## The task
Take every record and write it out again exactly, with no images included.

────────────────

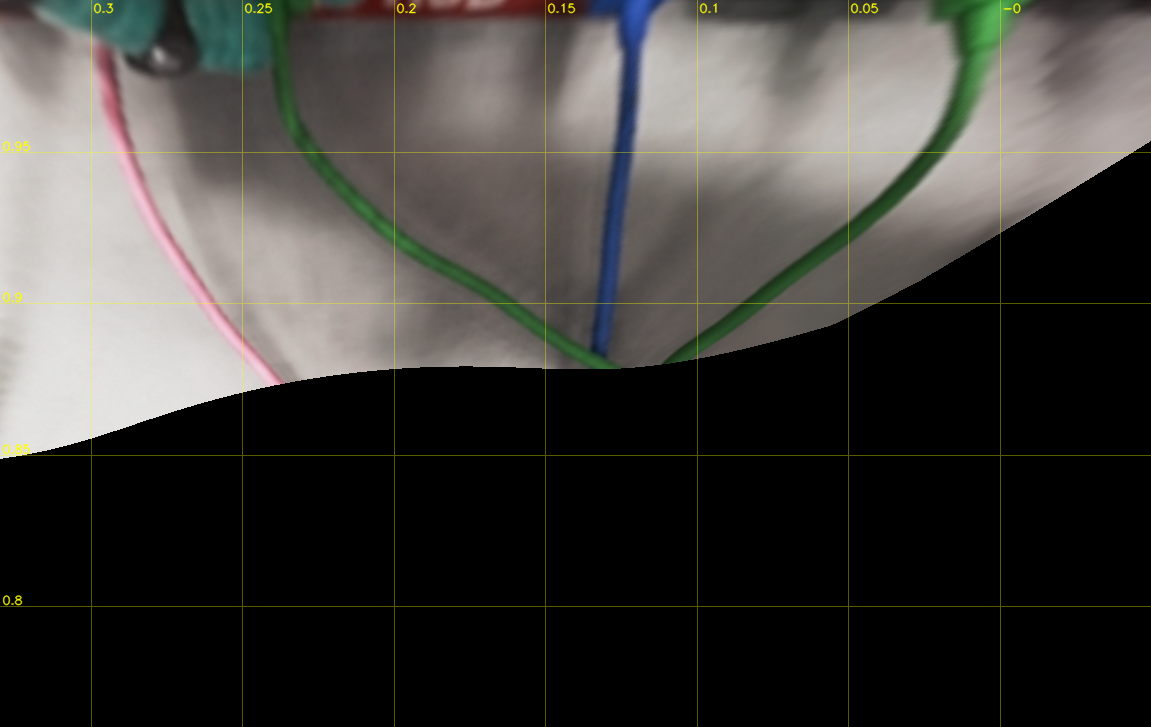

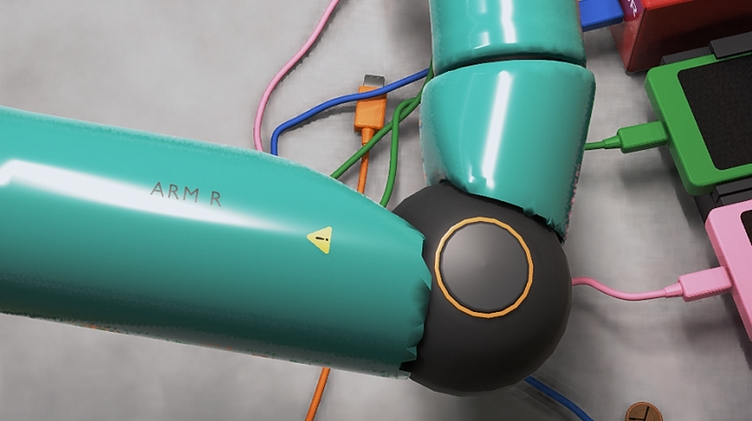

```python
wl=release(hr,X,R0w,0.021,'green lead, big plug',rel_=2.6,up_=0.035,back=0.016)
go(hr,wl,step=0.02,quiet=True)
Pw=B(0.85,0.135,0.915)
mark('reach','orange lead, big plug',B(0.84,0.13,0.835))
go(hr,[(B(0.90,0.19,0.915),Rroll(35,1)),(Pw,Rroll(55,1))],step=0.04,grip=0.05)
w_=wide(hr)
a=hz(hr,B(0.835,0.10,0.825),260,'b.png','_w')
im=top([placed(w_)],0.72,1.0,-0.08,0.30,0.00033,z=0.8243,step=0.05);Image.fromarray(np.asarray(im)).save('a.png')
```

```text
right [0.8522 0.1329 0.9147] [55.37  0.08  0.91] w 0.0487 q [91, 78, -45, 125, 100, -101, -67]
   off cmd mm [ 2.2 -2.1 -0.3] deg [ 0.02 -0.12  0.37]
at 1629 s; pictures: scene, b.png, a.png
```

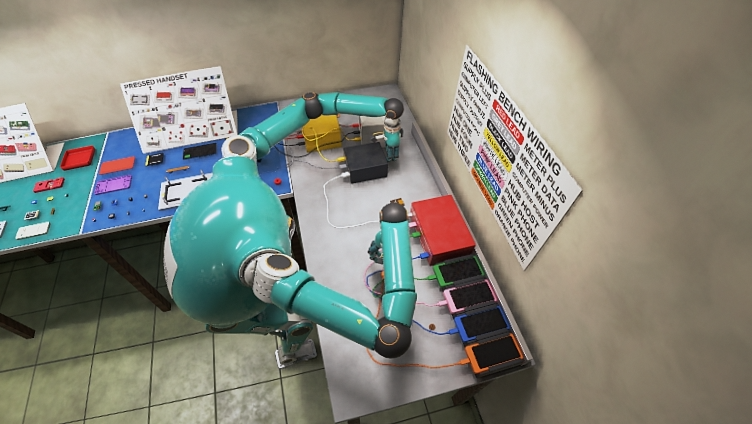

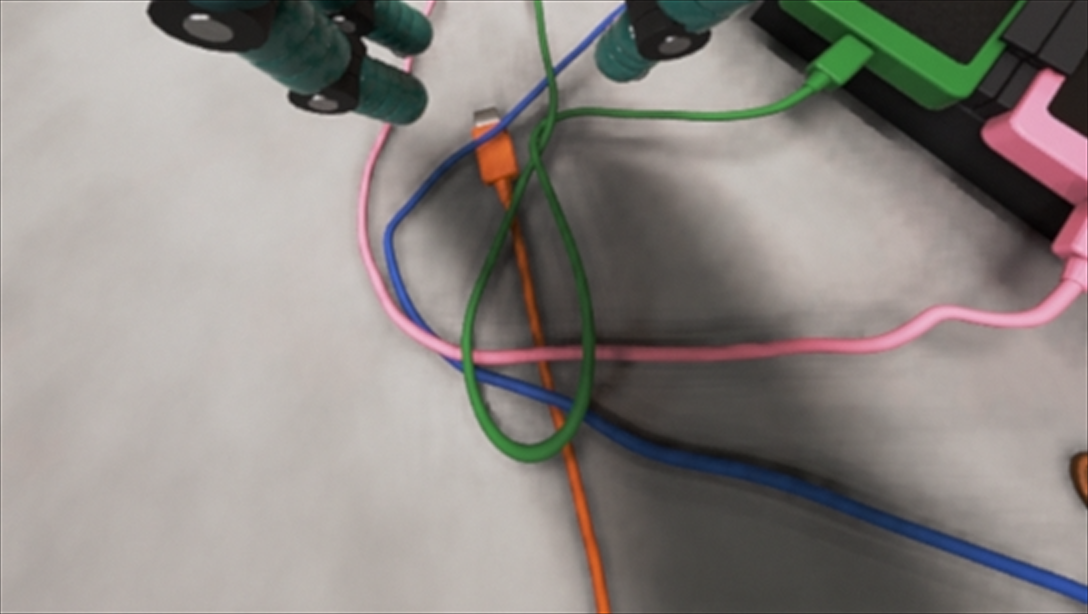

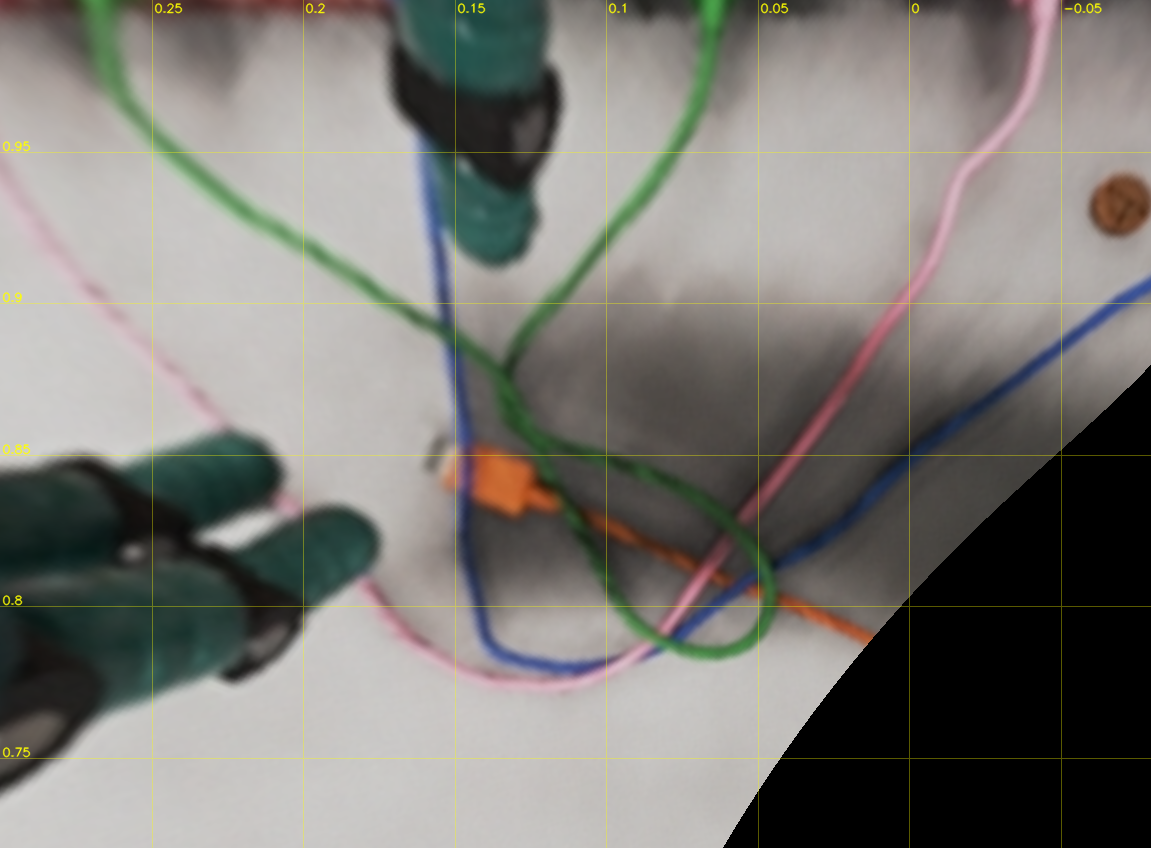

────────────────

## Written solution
```python
wl=release(hr,X,R0w,0.021,'green lead, big plug',rel_=2.6,up_=0.035,back=0.016)
go(hr,wl,step=0.02,quiet=True)
Pw=B(0.85,0.135,0.915)
mark('reach','orange lead, big plug',B(0.84,0.13,0.835))
go(hr,[(B(0.90,0.19,0.915),Rroll(35,1)),(Pw,Rroll(55,1))],step=0.04,grip=0.05)
w_=wide(hr)
a=hz(hr,B(0.835,0.10,0.825),260,'b.png','_w')
im=top([placed(w_)],0.72,1.0,-0.08,0.30,0.00033,z=0.8243,step=0.05);Image.fromarray(np.asarray(im)).save('a.png')
```

```text
right [0.8522 0.1329 0.9147] [55.37  0.08  0.91] w 0.0487 q [91, 78, -45, 125, 100, -101, -67]
   off cmd mm [ 2.2 -2.1 -0.3] deg [ 0.02 -0.12  0.37]
at 1629 s; pictures: scene, b.png, a.png
```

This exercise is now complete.